Julio turned back to look at Gussy.

“Someone shoots an arrow at her? She has to go home for the night. You? You’re a trooper. You’re my guy.”

“Okay.”

“Who’s my guy?”

“Me.”

“Who’s not gonna sue me if he gets shot with an arrow?”

“Me. Wait.”

“No, you said ‘me.’ That’s legally binding.”

“But–”

“Go and check on LaTonya,” Gussy said, swiveling in her chair to face away from him.

“Okay.”

Julio left the office and clomped down the carpeted steps in his enormous black-high-tops. He was thinking about what Gussy said, about learning from the movies, and he thought it was a good sign that she brought it up. He was pretty sure the Reverend’s plan was straight out of a movie. Julio checked his watch, and then he thought about Romy Schott, and then he checked his watch again.

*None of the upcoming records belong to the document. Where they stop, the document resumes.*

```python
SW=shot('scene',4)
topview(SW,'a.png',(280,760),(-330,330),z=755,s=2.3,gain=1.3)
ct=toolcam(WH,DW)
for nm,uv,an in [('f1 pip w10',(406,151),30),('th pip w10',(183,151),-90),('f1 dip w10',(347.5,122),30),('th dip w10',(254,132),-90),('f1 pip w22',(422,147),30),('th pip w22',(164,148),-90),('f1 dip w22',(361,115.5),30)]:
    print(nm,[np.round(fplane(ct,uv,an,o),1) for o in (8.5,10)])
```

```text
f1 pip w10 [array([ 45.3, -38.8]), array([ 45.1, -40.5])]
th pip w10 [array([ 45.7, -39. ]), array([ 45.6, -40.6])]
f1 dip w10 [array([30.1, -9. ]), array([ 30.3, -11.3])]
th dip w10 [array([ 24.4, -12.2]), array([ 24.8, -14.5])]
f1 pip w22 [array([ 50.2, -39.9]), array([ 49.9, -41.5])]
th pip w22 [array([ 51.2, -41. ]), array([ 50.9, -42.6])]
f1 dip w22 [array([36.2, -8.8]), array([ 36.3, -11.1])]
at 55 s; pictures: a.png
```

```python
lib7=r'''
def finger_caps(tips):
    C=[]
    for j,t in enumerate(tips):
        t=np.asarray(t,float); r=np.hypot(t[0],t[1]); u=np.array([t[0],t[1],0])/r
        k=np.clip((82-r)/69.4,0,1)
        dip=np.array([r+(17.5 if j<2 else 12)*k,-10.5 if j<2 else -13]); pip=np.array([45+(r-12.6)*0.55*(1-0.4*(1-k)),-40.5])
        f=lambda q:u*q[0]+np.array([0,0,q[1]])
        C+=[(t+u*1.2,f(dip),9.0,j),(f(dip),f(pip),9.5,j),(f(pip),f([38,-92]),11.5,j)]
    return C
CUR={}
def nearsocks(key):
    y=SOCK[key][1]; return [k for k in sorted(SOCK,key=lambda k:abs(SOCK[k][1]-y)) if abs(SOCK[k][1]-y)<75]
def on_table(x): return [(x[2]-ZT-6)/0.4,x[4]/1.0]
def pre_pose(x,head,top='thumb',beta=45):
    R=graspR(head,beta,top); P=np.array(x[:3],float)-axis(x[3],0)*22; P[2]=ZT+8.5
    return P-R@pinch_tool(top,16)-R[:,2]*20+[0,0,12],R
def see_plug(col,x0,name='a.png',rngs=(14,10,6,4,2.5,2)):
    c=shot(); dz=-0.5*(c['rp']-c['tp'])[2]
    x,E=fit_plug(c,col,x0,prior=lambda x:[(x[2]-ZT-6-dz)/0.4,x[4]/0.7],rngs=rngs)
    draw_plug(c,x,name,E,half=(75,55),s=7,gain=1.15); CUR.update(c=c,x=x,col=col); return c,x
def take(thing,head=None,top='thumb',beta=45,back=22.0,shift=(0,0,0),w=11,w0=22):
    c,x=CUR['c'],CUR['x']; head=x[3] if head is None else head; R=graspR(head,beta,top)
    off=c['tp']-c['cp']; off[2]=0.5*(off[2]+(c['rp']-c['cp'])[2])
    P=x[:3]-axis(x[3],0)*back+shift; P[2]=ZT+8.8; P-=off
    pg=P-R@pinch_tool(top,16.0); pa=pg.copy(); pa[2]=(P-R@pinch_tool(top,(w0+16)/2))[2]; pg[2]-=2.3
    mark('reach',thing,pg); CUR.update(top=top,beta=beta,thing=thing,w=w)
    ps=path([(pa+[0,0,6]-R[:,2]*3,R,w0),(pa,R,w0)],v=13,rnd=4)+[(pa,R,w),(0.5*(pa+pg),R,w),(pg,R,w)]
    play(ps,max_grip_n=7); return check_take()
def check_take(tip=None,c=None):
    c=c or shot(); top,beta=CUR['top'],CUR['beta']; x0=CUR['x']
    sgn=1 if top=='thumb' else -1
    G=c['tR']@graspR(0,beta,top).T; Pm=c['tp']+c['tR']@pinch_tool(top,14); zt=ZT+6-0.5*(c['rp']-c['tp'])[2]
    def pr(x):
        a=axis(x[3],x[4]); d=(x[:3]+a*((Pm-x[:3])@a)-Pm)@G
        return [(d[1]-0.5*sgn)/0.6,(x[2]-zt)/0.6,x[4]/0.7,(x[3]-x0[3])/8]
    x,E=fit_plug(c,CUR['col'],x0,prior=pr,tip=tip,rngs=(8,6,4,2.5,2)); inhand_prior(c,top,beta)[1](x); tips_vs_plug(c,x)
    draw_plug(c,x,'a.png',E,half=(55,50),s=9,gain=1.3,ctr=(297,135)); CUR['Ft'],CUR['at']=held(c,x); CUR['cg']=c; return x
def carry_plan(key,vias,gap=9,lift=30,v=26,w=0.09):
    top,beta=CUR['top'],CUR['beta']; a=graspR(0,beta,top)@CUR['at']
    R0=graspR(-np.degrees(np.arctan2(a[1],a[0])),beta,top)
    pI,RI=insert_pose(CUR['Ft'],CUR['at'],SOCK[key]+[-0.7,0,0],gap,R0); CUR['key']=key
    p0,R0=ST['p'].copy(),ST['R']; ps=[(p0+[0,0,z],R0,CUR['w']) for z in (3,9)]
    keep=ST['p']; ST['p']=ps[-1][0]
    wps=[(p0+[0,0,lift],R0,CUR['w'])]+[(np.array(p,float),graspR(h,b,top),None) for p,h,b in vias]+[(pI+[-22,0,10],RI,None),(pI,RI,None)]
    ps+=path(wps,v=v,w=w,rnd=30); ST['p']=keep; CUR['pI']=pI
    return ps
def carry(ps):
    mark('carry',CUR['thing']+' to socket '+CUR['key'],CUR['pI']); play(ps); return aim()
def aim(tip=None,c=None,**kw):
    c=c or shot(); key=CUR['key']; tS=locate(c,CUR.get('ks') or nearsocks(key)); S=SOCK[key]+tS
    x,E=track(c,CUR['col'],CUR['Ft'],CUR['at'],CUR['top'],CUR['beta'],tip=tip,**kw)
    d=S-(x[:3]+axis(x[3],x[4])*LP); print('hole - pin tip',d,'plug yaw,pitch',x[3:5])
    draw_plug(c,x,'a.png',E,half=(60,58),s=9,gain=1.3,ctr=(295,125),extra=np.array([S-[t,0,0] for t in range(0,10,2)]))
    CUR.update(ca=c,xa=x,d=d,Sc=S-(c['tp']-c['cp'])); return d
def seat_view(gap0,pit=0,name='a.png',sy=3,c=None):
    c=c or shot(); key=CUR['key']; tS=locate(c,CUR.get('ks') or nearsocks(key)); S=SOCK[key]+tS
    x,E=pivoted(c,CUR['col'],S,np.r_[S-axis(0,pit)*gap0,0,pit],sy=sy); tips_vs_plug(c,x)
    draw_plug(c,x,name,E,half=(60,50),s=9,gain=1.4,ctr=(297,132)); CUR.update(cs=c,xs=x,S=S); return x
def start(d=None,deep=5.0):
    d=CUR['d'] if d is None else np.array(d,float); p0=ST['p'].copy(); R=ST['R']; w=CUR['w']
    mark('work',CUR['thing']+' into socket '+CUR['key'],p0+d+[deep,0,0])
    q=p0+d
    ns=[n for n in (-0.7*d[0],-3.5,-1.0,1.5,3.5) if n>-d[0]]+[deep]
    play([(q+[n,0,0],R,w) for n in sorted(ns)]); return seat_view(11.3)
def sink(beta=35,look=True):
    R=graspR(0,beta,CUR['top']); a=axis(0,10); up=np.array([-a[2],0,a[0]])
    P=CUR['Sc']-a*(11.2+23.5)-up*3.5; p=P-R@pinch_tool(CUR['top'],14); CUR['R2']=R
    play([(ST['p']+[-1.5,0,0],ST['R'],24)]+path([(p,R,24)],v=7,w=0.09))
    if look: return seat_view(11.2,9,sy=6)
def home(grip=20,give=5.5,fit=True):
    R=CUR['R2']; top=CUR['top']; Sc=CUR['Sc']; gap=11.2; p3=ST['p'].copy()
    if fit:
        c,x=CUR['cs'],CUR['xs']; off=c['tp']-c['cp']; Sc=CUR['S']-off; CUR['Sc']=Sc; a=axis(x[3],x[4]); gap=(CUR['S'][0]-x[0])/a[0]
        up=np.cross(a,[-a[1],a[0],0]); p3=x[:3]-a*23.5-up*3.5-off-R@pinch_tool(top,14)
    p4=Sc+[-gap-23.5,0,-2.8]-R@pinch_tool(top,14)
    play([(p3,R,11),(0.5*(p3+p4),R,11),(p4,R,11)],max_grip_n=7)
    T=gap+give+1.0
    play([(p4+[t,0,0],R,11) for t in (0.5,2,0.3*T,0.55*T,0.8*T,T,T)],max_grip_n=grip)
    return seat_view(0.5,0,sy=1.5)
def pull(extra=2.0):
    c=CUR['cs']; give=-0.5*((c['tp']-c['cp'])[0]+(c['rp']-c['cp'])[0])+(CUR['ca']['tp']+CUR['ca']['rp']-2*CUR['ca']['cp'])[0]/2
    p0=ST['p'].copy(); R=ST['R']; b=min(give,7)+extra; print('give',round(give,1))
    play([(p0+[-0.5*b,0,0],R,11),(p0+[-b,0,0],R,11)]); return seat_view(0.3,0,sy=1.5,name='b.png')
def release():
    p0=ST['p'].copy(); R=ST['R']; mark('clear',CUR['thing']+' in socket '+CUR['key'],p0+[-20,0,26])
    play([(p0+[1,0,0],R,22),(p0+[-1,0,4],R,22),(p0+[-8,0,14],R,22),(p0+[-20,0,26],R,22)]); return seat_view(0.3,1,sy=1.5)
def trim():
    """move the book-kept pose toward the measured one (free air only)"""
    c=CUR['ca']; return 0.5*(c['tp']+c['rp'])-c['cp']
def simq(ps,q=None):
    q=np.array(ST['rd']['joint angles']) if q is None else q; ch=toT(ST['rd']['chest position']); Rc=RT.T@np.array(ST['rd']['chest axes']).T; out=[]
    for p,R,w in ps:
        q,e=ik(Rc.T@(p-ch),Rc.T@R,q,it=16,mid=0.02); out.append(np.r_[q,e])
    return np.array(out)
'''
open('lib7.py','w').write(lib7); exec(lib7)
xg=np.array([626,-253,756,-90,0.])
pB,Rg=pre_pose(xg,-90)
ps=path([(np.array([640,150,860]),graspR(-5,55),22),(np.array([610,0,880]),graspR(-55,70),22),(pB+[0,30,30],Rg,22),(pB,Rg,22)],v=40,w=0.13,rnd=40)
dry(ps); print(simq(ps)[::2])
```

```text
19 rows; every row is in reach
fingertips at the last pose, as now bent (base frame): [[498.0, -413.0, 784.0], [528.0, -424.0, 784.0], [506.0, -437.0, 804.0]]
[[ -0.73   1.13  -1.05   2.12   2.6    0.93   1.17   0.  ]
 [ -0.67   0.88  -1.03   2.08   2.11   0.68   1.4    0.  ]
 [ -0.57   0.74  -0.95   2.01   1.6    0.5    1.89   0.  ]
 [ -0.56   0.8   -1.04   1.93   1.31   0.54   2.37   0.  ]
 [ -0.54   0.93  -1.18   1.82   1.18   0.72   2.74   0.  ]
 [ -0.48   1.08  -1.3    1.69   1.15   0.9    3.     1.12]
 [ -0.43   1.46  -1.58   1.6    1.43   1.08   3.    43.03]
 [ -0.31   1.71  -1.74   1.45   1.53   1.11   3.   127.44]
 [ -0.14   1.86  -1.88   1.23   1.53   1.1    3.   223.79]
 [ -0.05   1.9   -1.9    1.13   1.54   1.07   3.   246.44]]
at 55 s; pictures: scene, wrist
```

By ten pm, night is fully in charge: shops closed and bars open, and a higher threshold for weirdness than at noon. At night, the bad neighborhoods are worse and the good neighborhoods are boring. In the Verdance, where everything grows, the swans pretend to be asleep on the banks of Bell Lake, waiting for passersby to let down their guard so they can attack. High atop Pulaski Peak, tallest of the seven Segovian Hills, a cop who had been murdered and a woman who was going to die looked down on the neighborhood; it glowed like a knife in a fire.

The Tahitian spit its audience onto the sidewalk of the Main Drag, the marquee darkening as they walked away. Twenty minutes later, the lights in the lobby went out, and Julio and Gussy exited. She locked the door, they said goodbye; he walked towards Rose Street, and she went south to the bookstore with no title. It was closed, but she still had a key and the door went TINKadink.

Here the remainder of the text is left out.